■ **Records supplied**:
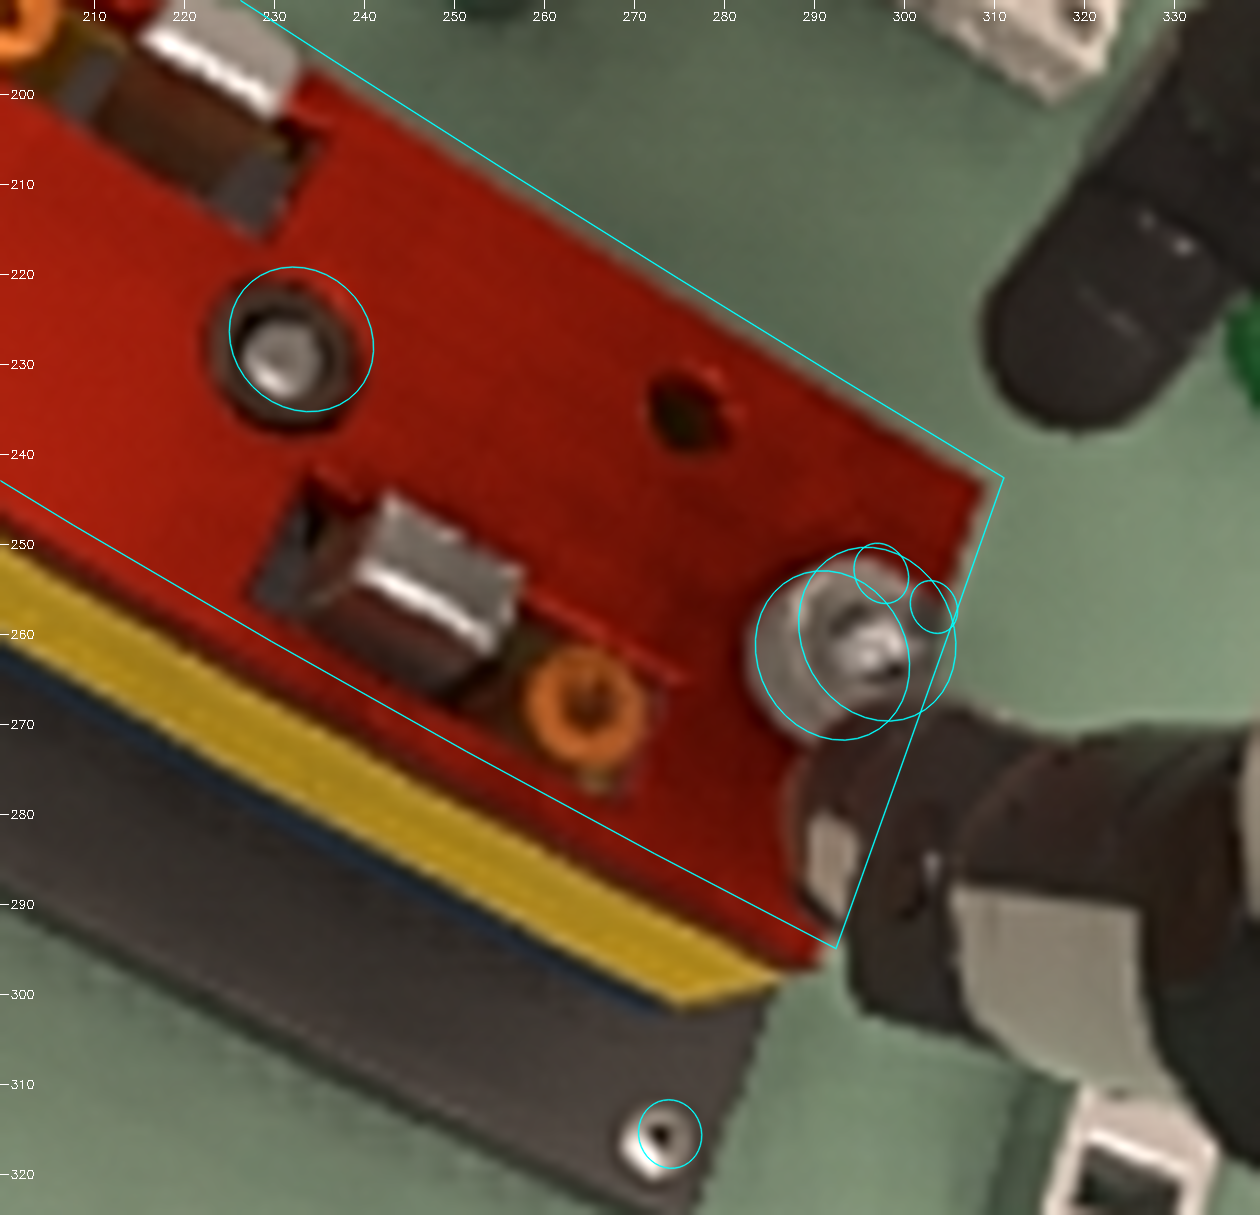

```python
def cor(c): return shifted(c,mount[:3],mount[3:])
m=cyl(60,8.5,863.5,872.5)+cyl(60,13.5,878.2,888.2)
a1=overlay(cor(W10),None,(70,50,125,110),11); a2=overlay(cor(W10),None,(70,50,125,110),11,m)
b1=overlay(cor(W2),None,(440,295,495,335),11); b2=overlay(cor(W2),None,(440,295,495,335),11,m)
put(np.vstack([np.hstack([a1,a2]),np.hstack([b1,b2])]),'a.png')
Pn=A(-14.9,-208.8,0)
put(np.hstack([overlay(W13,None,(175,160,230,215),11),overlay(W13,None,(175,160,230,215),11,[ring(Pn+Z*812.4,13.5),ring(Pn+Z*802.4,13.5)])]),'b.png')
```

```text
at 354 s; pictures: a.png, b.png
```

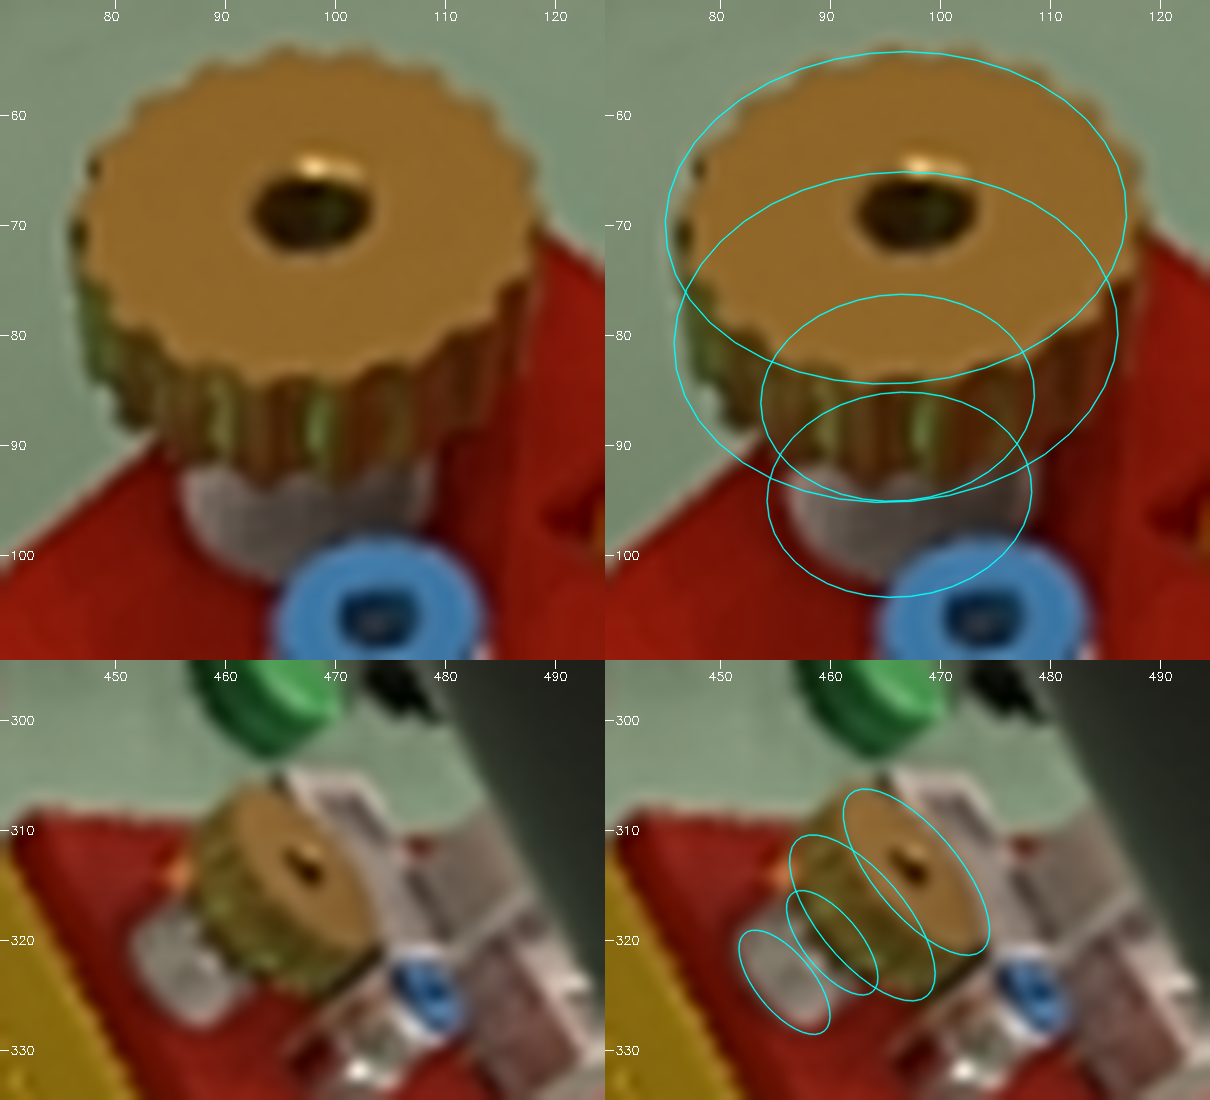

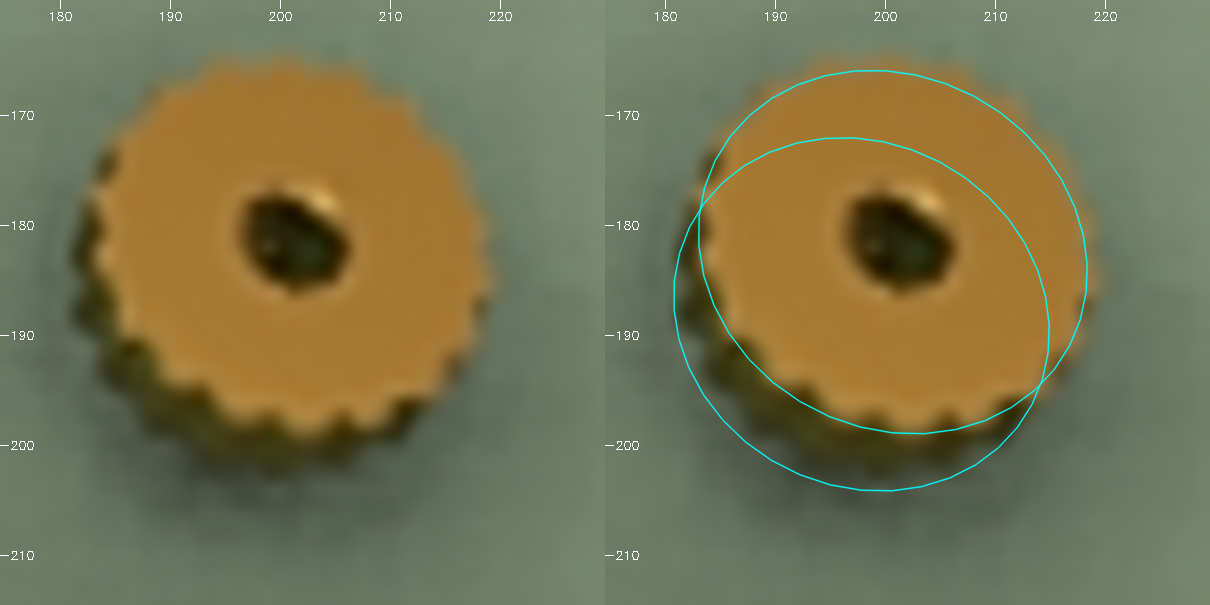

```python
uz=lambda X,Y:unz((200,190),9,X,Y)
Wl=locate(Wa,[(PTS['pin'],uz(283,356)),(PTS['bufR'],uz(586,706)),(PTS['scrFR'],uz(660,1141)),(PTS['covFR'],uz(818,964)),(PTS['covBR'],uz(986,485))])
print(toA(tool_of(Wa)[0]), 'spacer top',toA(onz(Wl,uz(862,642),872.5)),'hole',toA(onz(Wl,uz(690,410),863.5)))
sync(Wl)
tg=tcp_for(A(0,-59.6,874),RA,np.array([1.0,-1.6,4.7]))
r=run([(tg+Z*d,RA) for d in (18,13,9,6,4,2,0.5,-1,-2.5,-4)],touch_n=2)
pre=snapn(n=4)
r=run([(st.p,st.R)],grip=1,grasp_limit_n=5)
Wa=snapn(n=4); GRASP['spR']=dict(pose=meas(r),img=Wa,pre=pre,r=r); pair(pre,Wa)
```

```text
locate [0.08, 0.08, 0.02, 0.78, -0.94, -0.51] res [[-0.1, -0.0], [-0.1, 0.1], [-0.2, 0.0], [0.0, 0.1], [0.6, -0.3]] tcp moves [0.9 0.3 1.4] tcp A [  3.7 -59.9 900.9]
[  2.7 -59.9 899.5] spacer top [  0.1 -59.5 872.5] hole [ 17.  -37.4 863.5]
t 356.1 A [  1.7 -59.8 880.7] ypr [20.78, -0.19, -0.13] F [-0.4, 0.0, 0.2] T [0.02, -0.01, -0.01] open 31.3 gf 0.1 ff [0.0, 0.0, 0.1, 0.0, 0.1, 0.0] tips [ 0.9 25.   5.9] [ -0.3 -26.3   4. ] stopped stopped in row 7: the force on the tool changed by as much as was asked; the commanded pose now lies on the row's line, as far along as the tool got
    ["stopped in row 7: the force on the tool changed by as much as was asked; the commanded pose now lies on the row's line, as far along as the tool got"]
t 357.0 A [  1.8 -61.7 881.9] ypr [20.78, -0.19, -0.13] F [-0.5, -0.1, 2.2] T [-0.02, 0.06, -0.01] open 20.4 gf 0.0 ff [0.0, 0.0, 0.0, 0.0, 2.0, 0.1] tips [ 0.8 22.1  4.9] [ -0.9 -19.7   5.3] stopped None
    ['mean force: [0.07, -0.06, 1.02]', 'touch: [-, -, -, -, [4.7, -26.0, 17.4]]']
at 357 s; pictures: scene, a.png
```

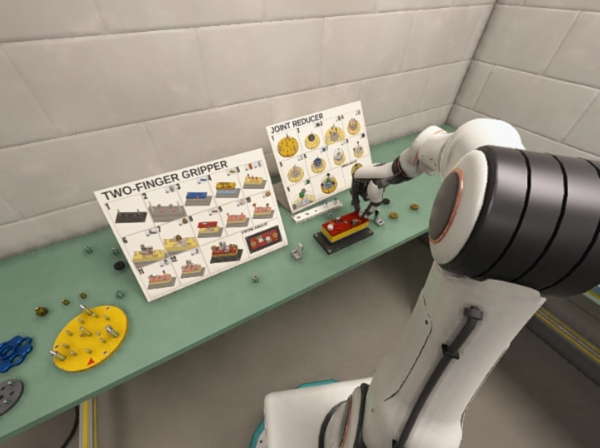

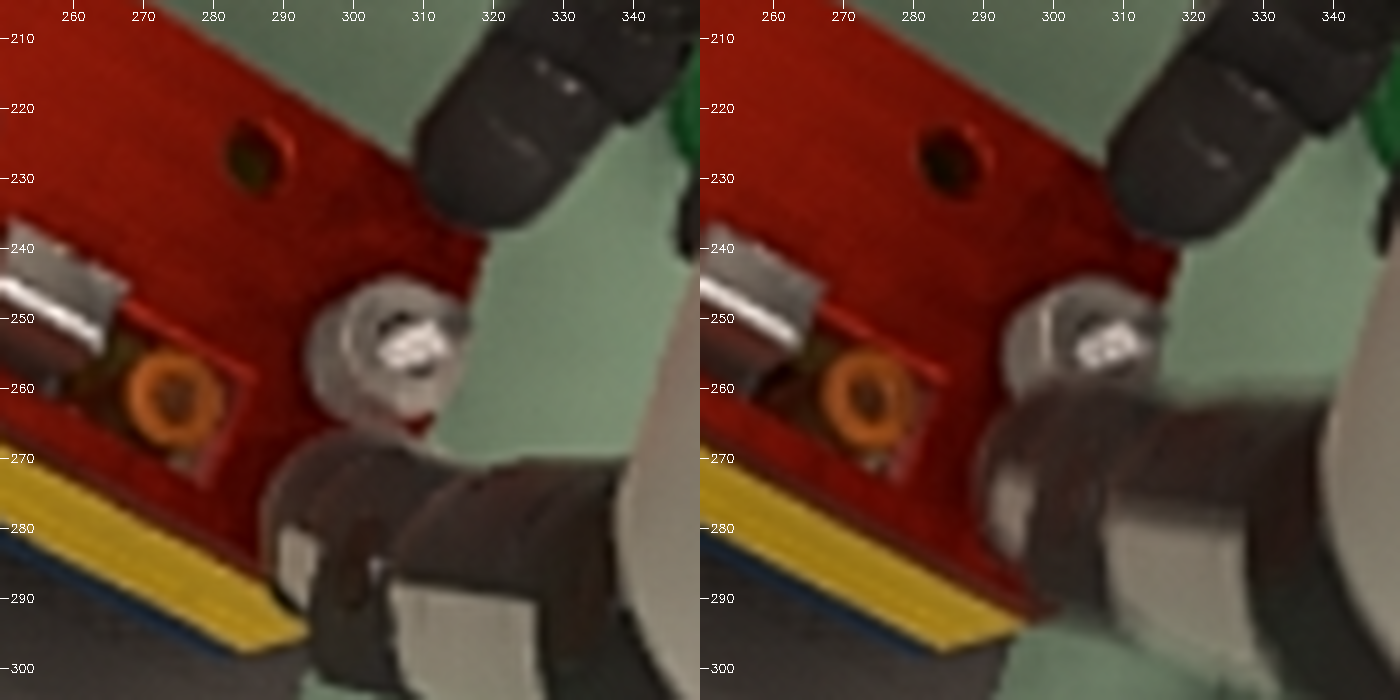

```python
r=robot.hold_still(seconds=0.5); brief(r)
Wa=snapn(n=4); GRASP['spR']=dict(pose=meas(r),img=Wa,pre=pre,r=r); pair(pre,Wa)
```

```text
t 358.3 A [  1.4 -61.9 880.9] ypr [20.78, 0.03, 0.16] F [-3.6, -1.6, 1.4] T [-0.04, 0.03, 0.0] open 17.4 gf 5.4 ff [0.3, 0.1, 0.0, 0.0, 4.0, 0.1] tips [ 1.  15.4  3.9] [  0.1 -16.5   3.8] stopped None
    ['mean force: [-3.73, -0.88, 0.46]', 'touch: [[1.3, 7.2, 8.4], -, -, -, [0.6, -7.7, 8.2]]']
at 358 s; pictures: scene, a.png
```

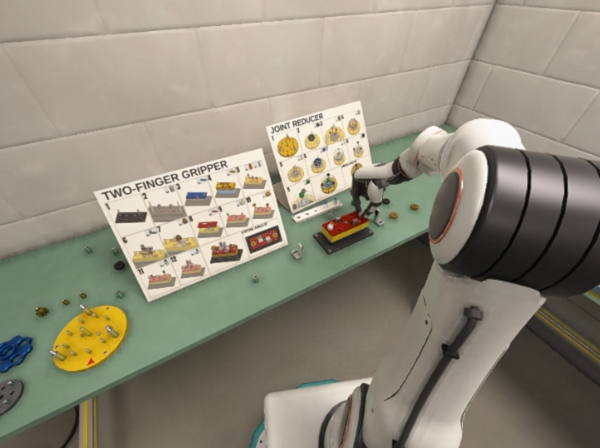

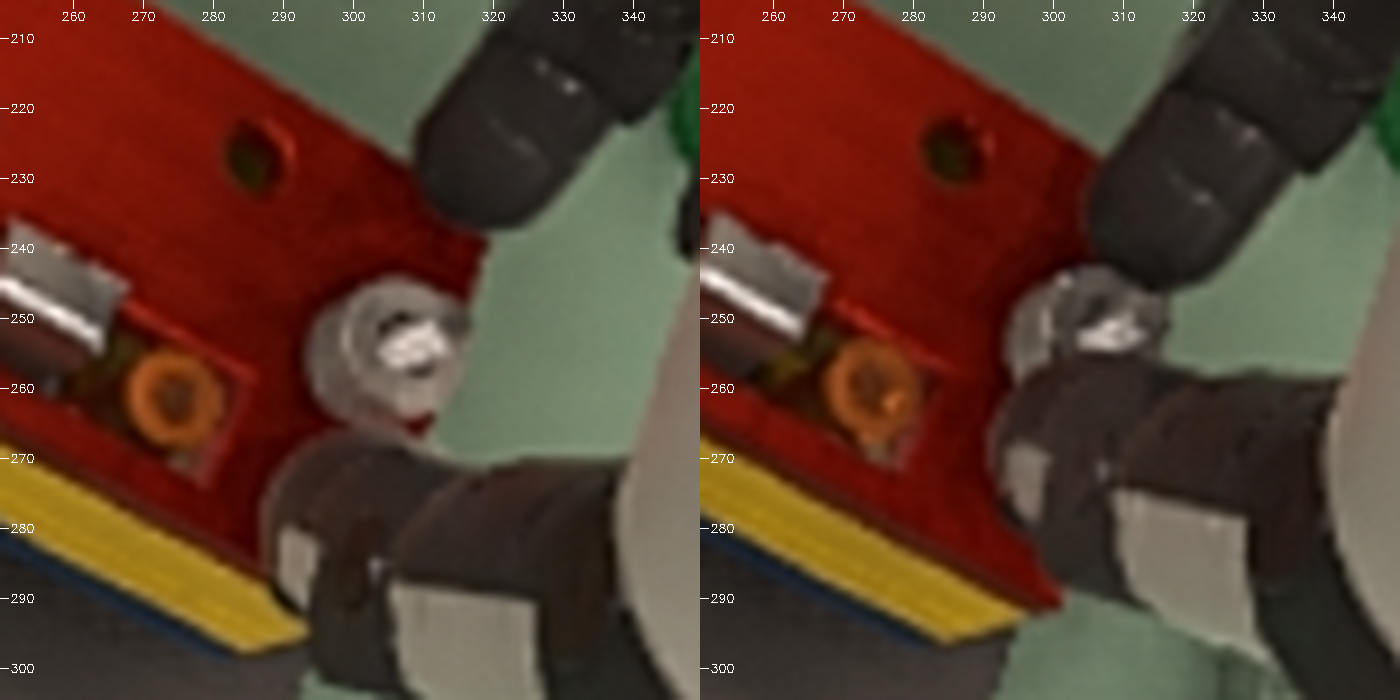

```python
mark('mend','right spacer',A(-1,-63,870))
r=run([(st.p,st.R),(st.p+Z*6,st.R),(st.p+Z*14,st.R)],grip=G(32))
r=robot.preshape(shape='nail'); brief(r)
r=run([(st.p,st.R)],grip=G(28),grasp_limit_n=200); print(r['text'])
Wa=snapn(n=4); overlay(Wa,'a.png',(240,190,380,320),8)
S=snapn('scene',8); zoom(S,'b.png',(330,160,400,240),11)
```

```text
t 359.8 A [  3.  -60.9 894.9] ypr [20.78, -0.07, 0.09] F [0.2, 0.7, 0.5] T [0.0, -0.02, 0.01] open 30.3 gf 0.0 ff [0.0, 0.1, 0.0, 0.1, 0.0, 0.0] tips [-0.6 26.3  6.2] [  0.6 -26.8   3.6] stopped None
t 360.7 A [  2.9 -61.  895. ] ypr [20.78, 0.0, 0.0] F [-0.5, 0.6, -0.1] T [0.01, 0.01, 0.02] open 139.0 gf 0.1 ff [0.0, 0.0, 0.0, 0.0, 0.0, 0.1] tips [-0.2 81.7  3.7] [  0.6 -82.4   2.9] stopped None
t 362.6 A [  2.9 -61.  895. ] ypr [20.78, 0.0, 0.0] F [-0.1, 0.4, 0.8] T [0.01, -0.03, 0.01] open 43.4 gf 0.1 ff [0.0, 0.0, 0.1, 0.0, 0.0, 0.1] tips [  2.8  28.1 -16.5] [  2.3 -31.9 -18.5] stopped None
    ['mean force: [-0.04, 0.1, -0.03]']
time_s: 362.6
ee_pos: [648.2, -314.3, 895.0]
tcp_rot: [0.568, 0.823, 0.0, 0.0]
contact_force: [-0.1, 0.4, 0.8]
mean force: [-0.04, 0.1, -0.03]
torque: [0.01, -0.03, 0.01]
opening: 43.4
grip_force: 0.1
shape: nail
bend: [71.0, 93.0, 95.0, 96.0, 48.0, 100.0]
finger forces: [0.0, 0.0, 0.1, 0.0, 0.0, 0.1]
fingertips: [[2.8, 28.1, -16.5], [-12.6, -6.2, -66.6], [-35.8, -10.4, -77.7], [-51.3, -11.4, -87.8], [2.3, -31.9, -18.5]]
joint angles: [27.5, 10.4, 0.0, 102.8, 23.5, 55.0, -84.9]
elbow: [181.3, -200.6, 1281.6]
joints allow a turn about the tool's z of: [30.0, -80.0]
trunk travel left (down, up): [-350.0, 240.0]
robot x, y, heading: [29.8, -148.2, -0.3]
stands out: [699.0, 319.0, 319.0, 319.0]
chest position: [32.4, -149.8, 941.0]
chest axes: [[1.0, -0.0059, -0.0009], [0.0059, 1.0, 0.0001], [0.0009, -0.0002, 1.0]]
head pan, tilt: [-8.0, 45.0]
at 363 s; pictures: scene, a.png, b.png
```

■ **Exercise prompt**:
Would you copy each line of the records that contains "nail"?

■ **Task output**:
r=robot.preshape(shape='nail'); brief(r)
shape: nail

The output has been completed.